Wednesday, February 13, 2019
Cuneiform :: Egyptian Writing Essays
Cuneiform The earlier theme in Mesopotamia was a picture indite invented by the Sumerians who wrote on clay tablets using long reeds. The script the Sumerians invented and handed down to the Semitic peoples who conquered Mesopotamia in later centuries, is called wedge-shaped, which is derived from two Latin words cuneus , which convey wedge, and forma , which means shape. This picture voice communication, similar to but more abstract than Egyptian hieroglyphics, finally developed into a syllabic alphabet under the Semites (Assyrians and Babylonians) who eventually came to dominate the ara. In Sumer, the original create verbally was pictographic (picture writing) somebody words were represented by crude natural symbols that resembled in some way the object being represented, as in the Sumerian word for king. The first symbol pictures gal, or great, and the second pictures lu, or man. Eventually, this pictorial writing developed into a more abstr act series of wedges and meat hooks. These wedges and hooks are the original cuneiform and represented in Sumerian faultless words (this is called ideographic and the word symbols are called ideograms, which means concept writing) the Semites who adopted this writing, however, spoke an entirely different language, in fact, a language as different from Sumerian as English is different from Japanese. In order to adapt this foreign writing to a Semitic language, the Akkadians reborn it in part to a syllabic writing system individual signs represent entire syllables. However, in addition to syllable symbols, some cuneiform symbols are ideograms (picture words) representing an entire word these ideograms might also, in other(a) contexts, be simply syllables.

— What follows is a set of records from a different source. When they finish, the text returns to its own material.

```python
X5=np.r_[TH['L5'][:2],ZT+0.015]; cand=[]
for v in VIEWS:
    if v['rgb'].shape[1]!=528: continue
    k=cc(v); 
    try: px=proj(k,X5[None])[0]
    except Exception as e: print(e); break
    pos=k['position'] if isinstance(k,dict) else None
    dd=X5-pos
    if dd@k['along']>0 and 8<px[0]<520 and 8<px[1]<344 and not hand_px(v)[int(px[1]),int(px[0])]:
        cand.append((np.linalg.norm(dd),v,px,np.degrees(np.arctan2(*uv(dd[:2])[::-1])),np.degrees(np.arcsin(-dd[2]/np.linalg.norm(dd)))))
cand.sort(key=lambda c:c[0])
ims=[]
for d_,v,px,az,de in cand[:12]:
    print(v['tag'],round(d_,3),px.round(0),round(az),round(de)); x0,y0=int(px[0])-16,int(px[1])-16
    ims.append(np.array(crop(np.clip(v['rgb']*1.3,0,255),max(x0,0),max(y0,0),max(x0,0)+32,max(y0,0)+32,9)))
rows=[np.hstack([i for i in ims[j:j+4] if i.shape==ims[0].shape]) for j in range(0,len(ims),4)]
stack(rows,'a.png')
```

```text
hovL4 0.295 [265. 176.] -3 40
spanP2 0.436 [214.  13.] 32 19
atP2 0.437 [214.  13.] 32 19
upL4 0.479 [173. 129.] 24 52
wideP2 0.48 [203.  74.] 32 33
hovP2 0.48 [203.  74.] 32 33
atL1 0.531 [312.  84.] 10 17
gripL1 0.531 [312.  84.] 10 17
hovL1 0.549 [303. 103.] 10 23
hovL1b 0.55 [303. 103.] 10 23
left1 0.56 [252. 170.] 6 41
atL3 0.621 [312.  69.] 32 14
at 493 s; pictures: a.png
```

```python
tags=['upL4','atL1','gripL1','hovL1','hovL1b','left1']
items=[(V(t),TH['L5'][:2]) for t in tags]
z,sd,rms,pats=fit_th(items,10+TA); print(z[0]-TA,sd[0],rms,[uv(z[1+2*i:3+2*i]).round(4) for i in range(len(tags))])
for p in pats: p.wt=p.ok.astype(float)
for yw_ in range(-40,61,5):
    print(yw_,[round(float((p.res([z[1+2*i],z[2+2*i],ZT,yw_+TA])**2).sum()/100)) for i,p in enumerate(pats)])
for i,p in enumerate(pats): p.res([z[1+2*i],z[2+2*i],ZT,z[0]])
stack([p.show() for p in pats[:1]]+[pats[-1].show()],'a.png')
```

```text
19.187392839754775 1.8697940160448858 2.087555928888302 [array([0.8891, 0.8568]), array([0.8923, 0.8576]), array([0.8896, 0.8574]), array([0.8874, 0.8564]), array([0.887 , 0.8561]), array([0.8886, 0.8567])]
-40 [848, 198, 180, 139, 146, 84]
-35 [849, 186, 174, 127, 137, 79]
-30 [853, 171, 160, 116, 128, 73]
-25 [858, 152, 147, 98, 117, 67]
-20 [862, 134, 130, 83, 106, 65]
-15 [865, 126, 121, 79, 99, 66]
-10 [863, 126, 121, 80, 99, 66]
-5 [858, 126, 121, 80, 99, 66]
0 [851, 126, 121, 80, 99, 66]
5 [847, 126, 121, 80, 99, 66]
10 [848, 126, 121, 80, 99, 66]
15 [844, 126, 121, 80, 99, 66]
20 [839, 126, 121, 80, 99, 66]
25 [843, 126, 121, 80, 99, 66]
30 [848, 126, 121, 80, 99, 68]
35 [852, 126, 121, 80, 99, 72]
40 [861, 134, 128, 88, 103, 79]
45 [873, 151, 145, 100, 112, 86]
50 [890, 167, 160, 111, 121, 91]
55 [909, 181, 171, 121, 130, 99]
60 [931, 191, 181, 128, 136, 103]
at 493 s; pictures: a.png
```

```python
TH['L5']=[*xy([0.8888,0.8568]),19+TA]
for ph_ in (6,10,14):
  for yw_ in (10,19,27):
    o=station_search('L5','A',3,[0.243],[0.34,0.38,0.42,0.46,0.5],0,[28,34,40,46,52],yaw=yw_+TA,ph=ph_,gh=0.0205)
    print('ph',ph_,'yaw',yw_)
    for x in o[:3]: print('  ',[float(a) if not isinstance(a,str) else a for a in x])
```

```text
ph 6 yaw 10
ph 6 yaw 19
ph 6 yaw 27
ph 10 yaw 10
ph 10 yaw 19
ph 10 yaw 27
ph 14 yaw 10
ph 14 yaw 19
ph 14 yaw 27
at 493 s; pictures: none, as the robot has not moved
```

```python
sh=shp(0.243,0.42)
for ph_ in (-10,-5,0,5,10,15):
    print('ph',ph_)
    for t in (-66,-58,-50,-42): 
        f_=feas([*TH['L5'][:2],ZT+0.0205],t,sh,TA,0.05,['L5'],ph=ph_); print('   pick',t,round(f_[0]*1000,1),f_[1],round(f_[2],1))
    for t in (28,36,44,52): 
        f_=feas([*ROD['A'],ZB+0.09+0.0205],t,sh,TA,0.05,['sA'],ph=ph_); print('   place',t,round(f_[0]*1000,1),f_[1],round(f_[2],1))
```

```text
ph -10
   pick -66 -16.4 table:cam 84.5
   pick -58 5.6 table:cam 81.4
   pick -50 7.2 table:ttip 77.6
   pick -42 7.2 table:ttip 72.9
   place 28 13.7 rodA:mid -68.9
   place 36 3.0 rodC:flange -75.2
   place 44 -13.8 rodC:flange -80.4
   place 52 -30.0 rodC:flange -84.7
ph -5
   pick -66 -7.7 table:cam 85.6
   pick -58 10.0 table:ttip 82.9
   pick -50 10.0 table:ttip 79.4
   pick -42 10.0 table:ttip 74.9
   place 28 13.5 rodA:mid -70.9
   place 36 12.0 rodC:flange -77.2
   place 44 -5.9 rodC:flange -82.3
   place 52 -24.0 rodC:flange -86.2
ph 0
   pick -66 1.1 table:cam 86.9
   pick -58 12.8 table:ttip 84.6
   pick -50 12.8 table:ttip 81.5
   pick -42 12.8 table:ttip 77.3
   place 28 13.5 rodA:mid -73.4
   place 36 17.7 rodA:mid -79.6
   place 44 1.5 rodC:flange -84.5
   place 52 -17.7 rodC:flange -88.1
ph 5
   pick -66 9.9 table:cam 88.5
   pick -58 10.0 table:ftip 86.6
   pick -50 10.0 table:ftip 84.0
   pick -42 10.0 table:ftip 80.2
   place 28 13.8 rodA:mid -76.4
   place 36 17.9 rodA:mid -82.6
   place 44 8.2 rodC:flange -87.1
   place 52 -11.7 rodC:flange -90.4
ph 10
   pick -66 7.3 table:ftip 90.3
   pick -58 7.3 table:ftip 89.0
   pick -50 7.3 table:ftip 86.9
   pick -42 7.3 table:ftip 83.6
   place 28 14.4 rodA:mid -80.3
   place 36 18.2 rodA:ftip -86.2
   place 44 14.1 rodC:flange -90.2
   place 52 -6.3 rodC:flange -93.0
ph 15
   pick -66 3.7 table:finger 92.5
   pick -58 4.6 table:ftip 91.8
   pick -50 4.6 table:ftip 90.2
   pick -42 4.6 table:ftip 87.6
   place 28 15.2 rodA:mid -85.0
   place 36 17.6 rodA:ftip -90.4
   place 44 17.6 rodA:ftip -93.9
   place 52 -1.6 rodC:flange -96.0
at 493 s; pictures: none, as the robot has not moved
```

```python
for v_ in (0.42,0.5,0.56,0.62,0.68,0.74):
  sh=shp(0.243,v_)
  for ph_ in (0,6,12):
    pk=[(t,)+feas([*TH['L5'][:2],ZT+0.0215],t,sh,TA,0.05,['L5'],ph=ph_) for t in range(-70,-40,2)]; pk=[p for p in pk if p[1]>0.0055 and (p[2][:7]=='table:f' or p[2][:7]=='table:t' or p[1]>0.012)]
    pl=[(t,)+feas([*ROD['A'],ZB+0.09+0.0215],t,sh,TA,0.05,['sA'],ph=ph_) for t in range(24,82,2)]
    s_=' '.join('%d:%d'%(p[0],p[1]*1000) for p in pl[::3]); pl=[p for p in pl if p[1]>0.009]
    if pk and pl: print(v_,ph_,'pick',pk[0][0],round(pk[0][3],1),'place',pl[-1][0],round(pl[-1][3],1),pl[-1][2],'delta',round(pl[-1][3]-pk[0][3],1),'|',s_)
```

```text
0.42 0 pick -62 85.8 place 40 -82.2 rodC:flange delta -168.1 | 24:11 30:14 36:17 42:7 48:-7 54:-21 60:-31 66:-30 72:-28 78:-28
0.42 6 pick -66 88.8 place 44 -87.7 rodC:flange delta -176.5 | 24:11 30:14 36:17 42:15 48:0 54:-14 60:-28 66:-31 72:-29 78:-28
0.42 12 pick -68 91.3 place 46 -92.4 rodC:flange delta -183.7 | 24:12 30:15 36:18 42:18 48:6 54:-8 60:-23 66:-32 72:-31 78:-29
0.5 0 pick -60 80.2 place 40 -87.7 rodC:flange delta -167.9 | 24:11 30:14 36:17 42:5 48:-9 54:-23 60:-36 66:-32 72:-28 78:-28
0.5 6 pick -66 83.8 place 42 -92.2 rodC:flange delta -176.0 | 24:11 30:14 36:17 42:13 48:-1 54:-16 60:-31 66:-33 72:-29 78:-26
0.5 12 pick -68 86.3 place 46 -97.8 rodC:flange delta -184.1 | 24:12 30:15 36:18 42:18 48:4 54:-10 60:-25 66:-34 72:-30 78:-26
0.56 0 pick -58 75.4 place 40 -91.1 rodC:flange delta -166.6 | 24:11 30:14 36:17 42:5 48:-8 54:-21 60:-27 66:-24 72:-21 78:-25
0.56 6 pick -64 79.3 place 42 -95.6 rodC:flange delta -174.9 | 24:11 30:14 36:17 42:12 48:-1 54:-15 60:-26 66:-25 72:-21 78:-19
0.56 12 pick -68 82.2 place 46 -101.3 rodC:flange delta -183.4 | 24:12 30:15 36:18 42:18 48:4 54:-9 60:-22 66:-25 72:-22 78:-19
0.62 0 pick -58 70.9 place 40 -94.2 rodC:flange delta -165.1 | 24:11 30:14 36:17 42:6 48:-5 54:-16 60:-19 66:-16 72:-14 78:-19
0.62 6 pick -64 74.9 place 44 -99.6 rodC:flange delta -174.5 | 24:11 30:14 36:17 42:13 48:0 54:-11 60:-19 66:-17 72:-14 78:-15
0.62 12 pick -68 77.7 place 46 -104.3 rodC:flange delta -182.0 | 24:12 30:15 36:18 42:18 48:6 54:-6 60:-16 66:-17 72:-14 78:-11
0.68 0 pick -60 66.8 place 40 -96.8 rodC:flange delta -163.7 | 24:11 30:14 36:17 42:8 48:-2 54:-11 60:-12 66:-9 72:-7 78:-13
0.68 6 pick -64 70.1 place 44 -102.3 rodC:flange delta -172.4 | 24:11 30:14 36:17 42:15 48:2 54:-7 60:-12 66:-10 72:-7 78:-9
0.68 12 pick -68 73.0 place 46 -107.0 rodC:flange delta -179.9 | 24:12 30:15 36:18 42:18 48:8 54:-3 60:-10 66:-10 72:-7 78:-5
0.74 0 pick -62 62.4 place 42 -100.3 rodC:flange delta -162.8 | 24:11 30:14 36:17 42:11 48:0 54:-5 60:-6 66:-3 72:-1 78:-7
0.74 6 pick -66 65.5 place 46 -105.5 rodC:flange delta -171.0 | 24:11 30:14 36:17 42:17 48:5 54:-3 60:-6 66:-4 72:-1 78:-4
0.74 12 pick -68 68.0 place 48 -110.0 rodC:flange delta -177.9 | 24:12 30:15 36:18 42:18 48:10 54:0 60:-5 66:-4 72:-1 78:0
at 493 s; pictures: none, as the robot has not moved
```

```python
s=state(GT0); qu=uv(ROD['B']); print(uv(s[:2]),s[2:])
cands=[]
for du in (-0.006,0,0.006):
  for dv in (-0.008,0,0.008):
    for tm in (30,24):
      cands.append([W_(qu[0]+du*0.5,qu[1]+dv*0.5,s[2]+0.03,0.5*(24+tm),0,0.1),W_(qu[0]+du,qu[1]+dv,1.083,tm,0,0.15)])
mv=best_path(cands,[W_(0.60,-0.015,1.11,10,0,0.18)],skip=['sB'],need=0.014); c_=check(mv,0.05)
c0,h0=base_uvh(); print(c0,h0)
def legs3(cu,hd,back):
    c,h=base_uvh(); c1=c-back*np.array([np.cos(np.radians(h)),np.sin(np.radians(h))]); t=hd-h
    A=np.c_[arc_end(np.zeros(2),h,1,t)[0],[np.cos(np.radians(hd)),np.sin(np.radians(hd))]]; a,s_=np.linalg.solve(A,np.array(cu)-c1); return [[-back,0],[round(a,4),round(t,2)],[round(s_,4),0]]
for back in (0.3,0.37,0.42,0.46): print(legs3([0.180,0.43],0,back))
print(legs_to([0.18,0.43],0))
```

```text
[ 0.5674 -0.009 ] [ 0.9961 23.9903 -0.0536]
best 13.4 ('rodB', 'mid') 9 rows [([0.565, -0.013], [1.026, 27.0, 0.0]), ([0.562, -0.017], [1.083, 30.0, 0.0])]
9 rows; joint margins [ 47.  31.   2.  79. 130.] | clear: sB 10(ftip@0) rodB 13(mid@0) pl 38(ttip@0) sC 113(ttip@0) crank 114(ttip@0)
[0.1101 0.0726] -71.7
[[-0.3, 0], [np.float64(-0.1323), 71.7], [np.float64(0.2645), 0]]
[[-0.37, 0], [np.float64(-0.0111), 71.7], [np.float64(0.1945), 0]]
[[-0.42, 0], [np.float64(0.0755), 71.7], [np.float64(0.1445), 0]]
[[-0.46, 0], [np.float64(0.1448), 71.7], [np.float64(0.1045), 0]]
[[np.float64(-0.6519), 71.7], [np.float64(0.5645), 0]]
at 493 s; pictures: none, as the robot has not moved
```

For instance, in Assyrian, the cuneiform for the syllable ki is written. However, as an ideogram, this cuneiform also stands for the Assyrian word irsitu , or earth. So reading cuneiform involve s get the hang a large syllabic alphabet as well as a large number of ideograms, many of them identical to syllable symbols. This complicated writing system dominated Mesopotamia until the century before the birth of Christ the Persians greatly simplified cuneiform until it represented something closer to an alphabet.